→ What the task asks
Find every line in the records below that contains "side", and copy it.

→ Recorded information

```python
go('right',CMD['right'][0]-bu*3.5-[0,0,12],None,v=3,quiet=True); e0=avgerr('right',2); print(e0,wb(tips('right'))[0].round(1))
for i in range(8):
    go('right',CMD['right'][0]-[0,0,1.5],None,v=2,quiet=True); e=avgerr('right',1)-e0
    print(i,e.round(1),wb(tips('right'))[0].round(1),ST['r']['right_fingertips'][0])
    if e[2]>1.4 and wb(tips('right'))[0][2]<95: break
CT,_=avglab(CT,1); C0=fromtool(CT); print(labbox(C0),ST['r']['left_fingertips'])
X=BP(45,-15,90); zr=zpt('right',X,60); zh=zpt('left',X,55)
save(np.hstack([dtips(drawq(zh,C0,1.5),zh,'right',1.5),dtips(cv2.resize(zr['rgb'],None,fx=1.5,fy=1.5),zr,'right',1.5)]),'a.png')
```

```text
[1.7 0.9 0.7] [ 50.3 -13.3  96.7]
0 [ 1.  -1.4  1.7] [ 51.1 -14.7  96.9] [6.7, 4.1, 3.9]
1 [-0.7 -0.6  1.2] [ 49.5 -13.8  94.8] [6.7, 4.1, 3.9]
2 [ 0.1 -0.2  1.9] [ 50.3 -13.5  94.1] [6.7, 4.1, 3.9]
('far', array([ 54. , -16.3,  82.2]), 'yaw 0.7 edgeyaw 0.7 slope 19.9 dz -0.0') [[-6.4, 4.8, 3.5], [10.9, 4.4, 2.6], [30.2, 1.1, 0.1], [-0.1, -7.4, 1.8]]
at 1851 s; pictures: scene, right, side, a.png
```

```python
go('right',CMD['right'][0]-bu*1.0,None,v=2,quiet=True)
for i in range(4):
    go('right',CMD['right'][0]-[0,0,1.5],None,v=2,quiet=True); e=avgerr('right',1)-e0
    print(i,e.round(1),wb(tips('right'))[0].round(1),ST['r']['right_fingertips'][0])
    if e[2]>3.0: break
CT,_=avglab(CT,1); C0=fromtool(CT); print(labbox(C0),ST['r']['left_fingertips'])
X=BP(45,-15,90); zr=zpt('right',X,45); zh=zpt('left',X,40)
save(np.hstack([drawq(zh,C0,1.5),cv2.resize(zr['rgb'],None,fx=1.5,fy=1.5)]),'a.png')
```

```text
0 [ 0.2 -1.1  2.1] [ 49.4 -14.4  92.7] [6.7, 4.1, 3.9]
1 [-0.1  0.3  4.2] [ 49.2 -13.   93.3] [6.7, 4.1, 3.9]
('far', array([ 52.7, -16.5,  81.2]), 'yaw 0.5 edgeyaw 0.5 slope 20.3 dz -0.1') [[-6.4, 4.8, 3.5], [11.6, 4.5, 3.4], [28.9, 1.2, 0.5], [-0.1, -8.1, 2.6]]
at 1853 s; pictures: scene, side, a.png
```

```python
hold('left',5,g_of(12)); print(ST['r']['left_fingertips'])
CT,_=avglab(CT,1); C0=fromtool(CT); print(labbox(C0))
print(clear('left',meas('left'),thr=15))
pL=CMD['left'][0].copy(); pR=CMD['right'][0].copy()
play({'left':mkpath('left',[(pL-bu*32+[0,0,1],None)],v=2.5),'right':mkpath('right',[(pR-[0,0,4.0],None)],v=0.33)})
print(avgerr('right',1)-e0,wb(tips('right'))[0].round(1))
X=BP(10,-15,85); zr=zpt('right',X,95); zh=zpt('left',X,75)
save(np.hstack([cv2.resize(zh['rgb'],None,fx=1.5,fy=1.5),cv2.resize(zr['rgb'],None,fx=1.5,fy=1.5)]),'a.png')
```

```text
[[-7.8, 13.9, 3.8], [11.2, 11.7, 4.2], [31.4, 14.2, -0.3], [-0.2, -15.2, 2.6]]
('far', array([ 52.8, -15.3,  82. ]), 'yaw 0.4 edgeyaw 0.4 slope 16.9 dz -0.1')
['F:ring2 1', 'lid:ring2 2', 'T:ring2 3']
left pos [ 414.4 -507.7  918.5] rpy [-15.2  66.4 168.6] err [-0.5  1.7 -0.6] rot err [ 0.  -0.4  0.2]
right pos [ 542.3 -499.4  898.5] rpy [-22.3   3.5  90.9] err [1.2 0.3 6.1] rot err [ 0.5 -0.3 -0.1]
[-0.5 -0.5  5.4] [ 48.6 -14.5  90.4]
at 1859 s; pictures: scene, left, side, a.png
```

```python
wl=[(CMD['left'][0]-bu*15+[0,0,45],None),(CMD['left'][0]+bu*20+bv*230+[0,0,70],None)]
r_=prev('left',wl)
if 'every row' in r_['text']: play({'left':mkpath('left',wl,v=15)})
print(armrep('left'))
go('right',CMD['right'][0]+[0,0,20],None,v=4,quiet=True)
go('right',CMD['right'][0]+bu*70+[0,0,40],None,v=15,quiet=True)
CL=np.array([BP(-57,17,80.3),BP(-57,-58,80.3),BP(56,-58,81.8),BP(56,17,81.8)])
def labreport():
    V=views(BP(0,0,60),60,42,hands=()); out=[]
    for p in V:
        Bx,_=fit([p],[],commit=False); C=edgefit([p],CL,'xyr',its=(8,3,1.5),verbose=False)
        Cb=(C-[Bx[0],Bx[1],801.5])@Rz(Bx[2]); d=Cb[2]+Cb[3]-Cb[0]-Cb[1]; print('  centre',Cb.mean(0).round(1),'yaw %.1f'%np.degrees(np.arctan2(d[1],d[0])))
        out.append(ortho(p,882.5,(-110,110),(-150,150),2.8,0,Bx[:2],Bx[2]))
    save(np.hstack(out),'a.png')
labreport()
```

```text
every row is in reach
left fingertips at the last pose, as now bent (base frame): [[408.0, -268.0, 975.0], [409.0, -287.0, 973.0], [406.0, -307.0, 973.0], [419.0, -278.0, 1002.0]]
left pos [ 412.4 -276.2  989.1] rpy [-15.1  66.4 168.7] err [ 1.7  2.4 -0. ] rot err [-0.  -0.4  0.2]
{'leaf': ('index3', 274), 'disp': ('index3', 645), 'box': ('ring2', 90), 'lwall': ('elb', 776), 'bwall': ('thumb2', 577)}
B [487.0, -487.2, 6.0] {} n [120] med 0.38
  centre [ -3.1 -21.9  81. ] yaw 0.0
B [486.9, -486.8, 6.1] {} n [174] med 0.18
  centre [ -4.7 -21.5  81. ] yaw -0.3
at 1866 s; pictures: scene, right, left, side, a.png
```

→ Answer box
at 1851 s; pictures: scene, right, side, a.png
at 1853 s; pictures: scene, side, a.png
at 1859 s; pictures: scene, left, side, a.png
at 1866 s; pictures: scene, right, left, side, a.png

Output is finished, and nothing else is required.